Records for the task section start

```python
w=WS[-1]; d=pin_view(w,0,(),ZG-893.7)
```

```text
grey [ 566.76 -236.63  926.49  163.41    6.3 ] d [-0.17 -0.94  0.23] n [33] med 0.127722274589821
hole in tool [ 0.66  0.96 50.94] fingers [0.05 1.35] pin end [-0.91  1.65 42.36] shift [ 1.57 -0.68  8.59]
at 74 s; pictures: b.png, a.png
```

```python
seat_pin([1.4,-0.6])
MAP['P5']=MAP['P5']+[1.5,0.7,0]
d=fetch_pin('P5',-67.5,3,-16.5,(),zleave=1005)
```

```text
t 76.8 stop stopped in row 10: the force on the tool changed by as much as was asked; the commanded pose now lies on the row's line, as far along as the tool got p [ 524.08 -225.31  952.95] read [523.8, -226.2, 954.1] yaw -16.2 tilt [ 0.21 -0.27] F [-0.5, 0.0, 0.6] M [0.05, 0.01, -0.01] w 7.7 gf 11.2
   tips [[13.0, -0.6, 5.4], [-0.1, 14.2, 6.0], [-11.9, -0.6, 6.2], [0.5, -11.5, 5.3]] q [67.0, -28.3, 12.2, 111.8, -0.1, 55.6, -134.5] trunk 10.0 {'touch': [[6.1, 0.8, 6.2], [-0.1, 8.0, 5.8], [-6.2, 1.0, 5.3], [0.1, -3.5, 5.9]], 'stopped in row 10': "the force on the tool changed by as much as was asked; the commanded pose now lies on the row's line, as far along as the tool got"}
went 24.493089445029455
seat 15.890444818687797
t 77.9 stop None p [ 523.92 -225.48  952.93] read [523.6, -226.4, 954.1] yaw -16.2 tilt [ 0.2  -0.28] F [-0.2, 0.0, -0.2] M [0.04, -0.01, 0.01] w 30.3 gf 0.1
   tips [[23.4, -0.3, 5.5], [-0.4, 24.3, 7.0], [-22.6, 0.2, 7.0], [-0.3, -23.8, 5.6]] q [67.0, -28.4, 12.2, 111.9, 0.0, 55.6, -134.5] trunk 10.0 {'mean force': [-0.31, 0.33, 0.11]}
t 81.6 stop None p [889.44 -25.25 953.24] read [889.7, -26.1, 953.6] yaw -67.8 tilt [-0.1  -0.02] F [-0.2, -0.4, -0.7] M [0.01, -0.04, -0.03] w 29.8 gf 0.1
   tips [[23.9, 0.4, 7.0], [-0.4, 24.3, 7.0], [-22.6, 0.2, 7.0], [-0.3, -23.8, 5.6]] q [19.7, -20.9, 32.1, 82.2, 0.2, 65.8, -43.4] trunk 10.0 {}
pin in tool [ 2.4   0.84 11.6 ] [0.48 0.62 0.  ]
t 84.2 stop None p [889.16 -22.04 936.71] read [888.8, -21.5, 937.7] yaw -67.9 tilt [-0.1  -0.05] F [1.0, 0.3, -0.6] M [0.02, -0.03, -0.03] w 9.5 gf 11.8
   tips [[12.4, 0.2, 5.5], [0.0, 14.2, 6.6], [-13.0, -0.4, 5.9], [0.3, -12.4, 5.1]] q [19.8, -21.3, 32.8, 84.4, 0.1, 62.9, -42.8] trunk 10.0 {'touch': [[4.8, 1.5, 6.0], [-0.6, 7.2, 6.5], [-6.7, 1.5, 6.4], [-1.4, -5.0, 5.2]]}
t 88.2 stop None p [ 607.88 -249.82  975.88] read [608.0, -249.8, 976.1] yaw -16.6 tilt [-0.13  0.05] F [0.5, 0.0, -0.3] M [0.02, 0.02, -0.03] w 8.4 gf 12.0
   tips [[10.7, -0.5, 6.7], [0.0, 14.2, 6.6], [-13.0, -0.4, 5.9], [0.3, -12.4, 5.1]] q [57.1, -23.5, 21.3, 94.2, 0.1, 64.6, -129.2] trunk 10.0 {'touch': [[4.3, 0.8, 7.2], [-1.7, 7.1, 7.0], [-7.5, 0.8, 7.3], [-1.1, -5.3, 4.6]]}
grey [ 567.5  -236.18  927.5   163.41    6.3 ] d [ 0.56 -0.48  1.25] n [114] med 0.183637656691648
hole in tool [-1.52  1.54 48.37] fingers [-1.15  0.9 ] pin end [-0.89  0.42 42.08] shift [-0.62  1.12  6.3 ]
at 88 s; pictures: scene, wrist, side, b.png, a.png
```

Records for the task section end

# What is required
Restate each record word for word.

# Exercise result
```python
w=WS[-1]; d=pin_view(w,0,(),ZG-893.7)
```

```text
grey [ 566.76 -236.63  926.49  163.41    6.3 ] d [-0.17 -0.94  0.23] n [33] med 0.127722274589821
hole in tool [ 0.66  0.96 50.94] fingers [0.05 1.35] pin end [-0.91  1.65 42.36] shift [ 1.57 -0.68  8.59]
at 74 s; pictures: b.png, a.png
```

```python
seat_pin([1.4,-0.6])
MAP['P5']=MAP['P5']+[1.5,0.7,0]
d=fetch_pin('P5',-67.5,3,-16.5,(),zleave=1005)
```

```text
t 76.8 stop stopped in row 10: the force on the tool changed by as much as was asked; the commanded pose now lies on the row's line, as far along as the tool got p [ 524.08 -225.31  952.95] read [523.8, -226.2, 954.1] yaw -16.2 tilt [ 0.21 -0.27] F [-0.5, 0.0, 0.6] M [0.05, 0.01, -0.01] w 7.7 gf 11.2
   tips [[13.0, -0.6, 5.4], [-0.1, 14.2, 6.0], [-11.9, -0.6, 6.2], [0.5, -11.5, 5.3]] q [67.0, -28.3, 12.2, 111.8, -0.1, 55.6, -134.5] trunk 10.0 {'touch': [[6.1, 0.8, 6.2], [-0.1, 8.0, 5.8], [-6.2, 1.0, 5.3], [0.1, -3.5, 5.9]], 'stopped in row 10': "the force on the tool changed by as much as was asked; the commanded pose now lies on the row's line, as far along as the tool got"}
went 24.493089445029455
seat 15.890444818687797
t 77.9 stop None p [ 523.92 -225.48  952.93] read [523.6, -226.4, 954.1] yaw -16.2 tilt [ 0.2  -0.28] F [-0.2, 0.0, -0.2] M [0.04, -0.01, 0.01] w 30.3 gf 0.1
   tips [[23.4, -0.3, 5.5], [-0.4, 24.3, 7.0], [-22.6, 0.2, 7.0], [-0.3, -23.8, 5.6]] q [67.0, -28.4, 12.2, 111.9, 0.0, 55.6, -134.5] trunk 10.0 {'mean force': [-0.31, 0.33, 0.11]}
t 81.6 stop None p [889.44 -25.25 953.24] read [889.7, -26.1, 953.6] yaw -67.8 tilt [-0.1  -0.02] F [-0.2, -0.4, -0.7] M [0.01, -0.04, -0.03] w 29.8 gf 0.1
   tips [[23.9, 0.4, 7.0], [-0.4, 24.3, 7.0], [-22.6, 0.2, 7.0], [-0.3, -23.8, 5.6]] q [19.7, -20.9, 32.1, 82.2, 0.2, 65.8, -43.4] trunk 10.0 {}
pin in tool [ 2.4   0.84 11.6 ] [0.48 0.62 0.  ]
t 84.2 stop None p [889.16 -22.04 936.71] read [888.8, -21.5, 937.7] yaw -67.9 tilt [-0.1  -0.05] F [1.0, 0.3, -0.6] M [0.02, -0.03, -0.03] w 9.5 gf 11.8
   tips [[12.4, 0.2, 5.5], [0.0, 14.2, 6.6], [-13.0, -0.4, 5.9], [0.3, -12.4, 5.1]] q [19.8, -21.3, 32.8, 84.4, 0.1, 62.9, -42.8] trunk 10.0 {'touch': [[4.8, 1.5, 6.0], [-0.6, 7.2, 6.5], [-6.7, 1.5, 6.4], [-1.4, -5.0, 5.2]]}
t 88.2 stop None p [ 607.88 -249.82  975.88] read [608.0, -249.8, 976.1] yaw -16.6 tilt [-0.13  0.05] F [0.5, 0.0, -0.3] M [0.02, 0.02, -0.03] w 8.4 gf 12.0
   tips [[10.7, -0.5, 6.7], [0.0, 14.2, 6.6], [-13.0, -0.4, 5.9], [0.3, -12.4, 5.1]] q [57.1, -23.5, 21.3, 94.2, 0.1, 64.6, -129.2] trunk 10.0 {'touch': [[4.3, 0.8, 7.2], [-1.7, 7.1, 7.0], [-7.5, 0.8, 7.3], [-1.1, -5.3, 4.6]]}
grey [ 567.5  -236.18  927.5   163.41    6.3 ] d [ 0.56 -0.48  1.25] n [114] med 0.183637656691648
hole in tool [-1.52  1.54 48.37] fingers [-1.15  0.9 ] pin end [-0.89  0.42 42.08] shift [-0.62  1.12  6.3 ]
at 88 s; pictures: scene, wrist, side, b.png, a.png
```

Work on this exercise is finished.